Making a SpectralSimpleCube with the Gridding task . 

#-------------------------------------------------------------------------------
#  make a dataset with all the spectra from all the science datasets
#  (isLine == true => bbtype == 6022) 
#-------------------------------------------------------------------------------
selector = herschel.hifi.pipeline.util.tools.SelectSpectrum()
selected = selector(htp=htp, selection_lookup={'bbtype':[6022]}, return_single_ds=Boolean.TRUE ) 

scienceOnIndices = htp.summary['isLine'].data.where(\
htp.summary['isLine'].data == Boolean.TRUE)
bbid = htp.summary['Bbid'].data[scienceOnIndices]

#another way of selecting...

selected = selector(htp=htp, \
                    selection_lookup={'bbtype':bbid[0]}, \
                    return_single_ds=Boolean.TRUE ) 

#-------------------------------------------------------------------------------
# the Gridding task that can work with any SpectrumContainer or collection of 
# SpectrumContainers, like the selected above
#-------------------------------------------------------------------------------

cube = gridding(container=selected)

#get a point spectrum from this selection, 
ds_spectrum = selected.getPointSpectrum(1)
ds_segment = ds_spectrum.getSegment(3) # read its third subband : get SpectralSegment.
plotSegment = PlotXY(ds_segment.wave,ds_segment.flux,xtitle='Frequency (MHz)',ytitle='Intensity')

#-------------------------------------------------------------------------------
# now let's play with the result cubes
#
#
# each cube is a SpectralSimpleCube which in its turn is an SpectrumContainer 
# hence we profit from all the spectrum toolboxes: arithmetics, statistics, etc.
# and we can e.g. directly obtain a point spectrum as for any other SpectrumContainer
#-------------------------------------------------------------------------------

row = 0; column = 10;
spectrum = cube.getPointSpectrum(row,column)

print spectrum.getLongitude()
print spectrum.getLatitude()


print spectrum.segmentIndices   
# you can check the cube, hence its spectra has a single "segment" or subband

segment = spectrum.getSegment(0)
# or...
segment = spectrum.getSegment(spectrum.segmentIndices[0])
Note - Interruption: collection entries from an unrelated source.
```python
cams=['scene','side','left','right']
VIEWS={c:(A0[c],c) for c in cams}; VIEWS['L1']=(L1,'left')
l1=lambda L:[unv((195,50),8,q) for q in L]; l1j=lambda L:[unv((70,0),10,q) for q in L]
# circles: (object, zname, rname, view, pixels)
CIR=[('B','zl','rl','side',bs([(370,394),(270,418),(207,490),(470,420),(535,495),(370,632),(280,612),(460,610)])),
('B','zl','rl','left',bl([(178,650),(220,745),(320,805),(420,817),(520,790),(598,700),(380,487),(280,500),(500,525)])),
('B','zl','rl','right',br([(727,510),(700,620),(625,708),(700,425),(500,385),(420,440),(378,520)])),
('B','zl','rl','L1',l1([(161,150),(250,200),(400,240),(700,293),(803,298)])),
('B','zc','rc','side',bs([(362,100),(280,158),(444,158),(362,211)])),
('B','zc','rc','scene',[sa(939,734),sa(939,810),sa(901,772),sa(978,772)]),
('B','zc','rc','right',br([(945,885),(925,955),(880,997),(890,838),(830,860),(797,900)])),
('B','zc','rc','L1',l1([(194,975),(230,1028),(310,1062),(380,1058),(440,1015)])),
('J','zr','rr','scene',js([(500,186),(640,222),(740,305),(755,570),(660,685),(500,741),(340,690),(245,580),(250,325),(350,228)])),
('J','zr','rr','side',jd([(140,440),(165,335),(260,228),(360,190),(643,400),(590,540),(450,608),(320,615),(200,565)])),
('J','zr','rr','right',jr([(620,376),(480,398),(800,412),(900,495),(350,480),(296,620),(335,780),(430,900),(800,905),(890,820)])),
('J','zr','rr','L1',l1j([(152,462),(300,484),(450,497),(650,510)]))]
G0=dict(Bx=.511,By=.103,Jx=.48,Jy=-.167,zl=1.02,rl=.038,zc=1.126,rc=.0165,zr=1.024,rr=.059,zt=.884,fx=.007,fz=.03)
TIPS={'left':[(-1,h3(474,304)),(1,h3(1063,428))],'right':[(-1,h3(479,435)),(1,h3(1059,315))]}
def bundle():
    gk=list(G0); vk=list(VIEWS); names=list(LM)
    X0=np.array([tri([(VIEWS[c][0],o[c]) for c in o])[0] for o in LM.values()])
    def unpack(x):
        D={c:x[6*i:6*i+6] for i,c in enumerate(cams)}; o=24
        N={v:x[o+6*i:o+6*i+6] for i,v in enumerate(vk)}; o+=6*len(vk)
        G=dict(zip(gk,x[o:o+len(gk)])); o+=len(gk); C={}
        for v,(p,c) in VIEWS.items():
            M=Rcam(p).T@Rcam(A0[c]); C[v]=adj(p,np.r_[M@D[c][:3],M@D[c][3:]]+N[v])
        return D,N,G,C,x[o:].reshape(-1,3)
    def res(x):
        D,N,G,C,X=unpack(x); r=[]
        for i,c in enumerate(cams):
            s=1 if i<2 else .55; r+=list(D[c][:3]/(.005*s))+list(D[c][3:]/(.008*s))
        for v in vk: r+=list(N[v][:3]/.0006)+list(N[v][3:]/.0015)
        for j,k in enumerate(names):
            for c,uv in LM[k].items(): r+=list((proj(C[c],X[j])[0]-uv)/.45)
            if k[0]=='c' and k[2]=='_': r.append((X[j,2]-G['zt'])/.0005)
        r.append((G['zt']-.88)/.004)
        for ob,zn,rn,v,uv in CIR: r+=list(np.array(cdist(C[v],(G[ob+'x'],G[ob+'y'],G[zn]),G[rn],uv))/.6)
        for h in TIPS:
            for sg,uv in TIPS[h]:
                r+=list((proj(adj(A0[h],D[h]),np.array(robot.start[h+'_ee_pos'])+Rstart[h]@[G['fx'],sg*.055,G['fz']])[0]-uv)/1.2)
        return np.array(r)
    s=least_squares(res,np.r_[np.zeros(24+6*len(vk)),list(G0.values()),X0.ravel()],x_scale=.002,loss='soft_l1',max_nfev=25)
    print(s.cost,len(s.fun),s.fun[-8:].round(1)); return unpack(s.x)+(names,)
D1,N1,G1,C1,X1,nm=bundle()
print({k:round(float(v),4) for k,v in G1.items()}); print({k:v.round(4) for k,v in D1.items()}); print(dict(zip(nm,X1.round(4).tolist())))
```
plotSpectrum = PlotXY(segment.getWave(),segment.getFlux(),xtitle='Frequency (MHz)',ytitle='Intensity')

# There are several ways to visualize a cube such as
# the CubeSpectrumAnalysisToolbox:

cat = CubeSpectrumAnalysisToolbox(cube)

# you can also visualize it with the SpectrumExplorer, 
# since the cube is an SpectrumContainer

# or simply display it as a cube of images:
display = Display(cube)


Optional inputs for the Gridding task. 

Most of the optional inputs of the DoGridding task are also applicable to the Gridding task namely: weightMode, filterType, mapSize, refPixel, refPixelCoordinates, pixelSize, smoothFactor, filterType, filterParams, detail, and the input Wcs.

In addition, there are other optional inputs which are specific to this task, namely container and containerBox.